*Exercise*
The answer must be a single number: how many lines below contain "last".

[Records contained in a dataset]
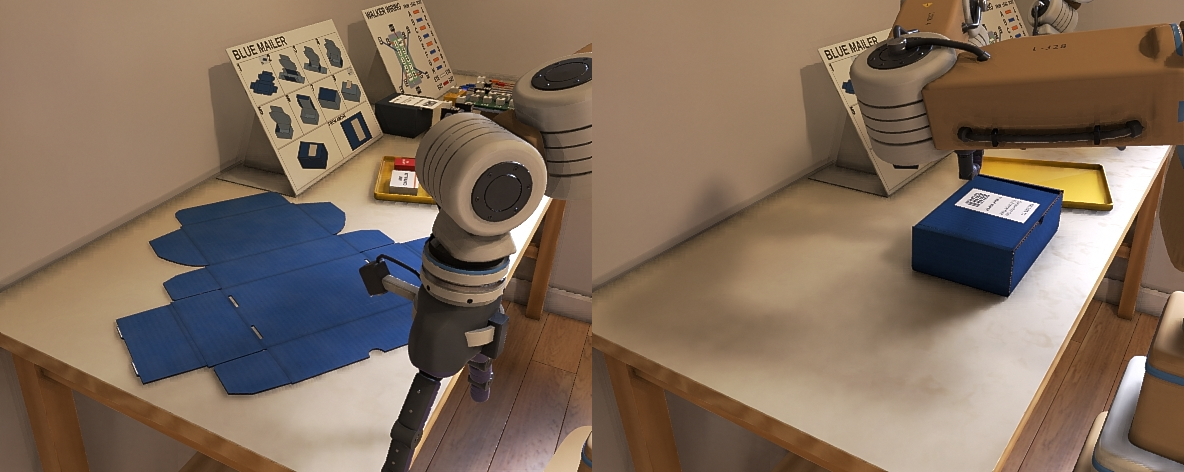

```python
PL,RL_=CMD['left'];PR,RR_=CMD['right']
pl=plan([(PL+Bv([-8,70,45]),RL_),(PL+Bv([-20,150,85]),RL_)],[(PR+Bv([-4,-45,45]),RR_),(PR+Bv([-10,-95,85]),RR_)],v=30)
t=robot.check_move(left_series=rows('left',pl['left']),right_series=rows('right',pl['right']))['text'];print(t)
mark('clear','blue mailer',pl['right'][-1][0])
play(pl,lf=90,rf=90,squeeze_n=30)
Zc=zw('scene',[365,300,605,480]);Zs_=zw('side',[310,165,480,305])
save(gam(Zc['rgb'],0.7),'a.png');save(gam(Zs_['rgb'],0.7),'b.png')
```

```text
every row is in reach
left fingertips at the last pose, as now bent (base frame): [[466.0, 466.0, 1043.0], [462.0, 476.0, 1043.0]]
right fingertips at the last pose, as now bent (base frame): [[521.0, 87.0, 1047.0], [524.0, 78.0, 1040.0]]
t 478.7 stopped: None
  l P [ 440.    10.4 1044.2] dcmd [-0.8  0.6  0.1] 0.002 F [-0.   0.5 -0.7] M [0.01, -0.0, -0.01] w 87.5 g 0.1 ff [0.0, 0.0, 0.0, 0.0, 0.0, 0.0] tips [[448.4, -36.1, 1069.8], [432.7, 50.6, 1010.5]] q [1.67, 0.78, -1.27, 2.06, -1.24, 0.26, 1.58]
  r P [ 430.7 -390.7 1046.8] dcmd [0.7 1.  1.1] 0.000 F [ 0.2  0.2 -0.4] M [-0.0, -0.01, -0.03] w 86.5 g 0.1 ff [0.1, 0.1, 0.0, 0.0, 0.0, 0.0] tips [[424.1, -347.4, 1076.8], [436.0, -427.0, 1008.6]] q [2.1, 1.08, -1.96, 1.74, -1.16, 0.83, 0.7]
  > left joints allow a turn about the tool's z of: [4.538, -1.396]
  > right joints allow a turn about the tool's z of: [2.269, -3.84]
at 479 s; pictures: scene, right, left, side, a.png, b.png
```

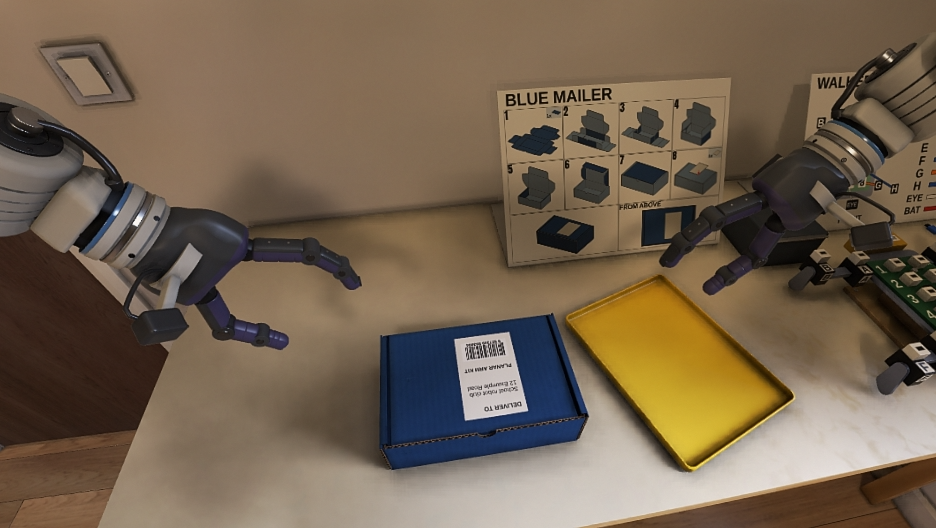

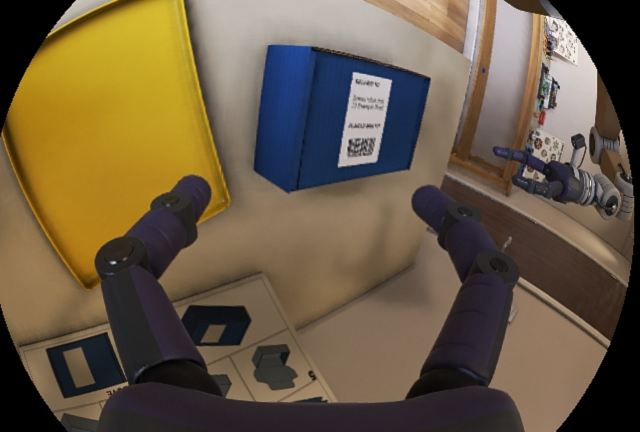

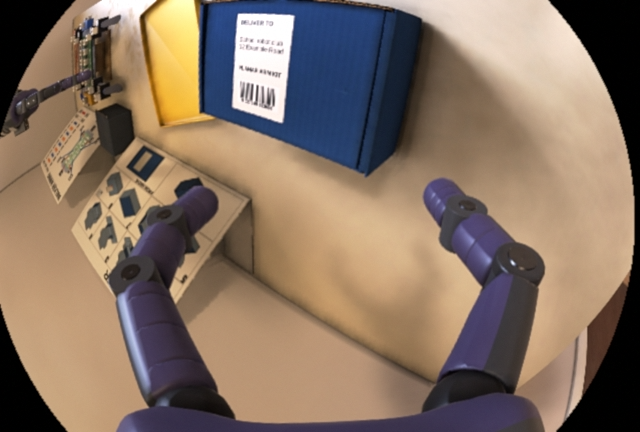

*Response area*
2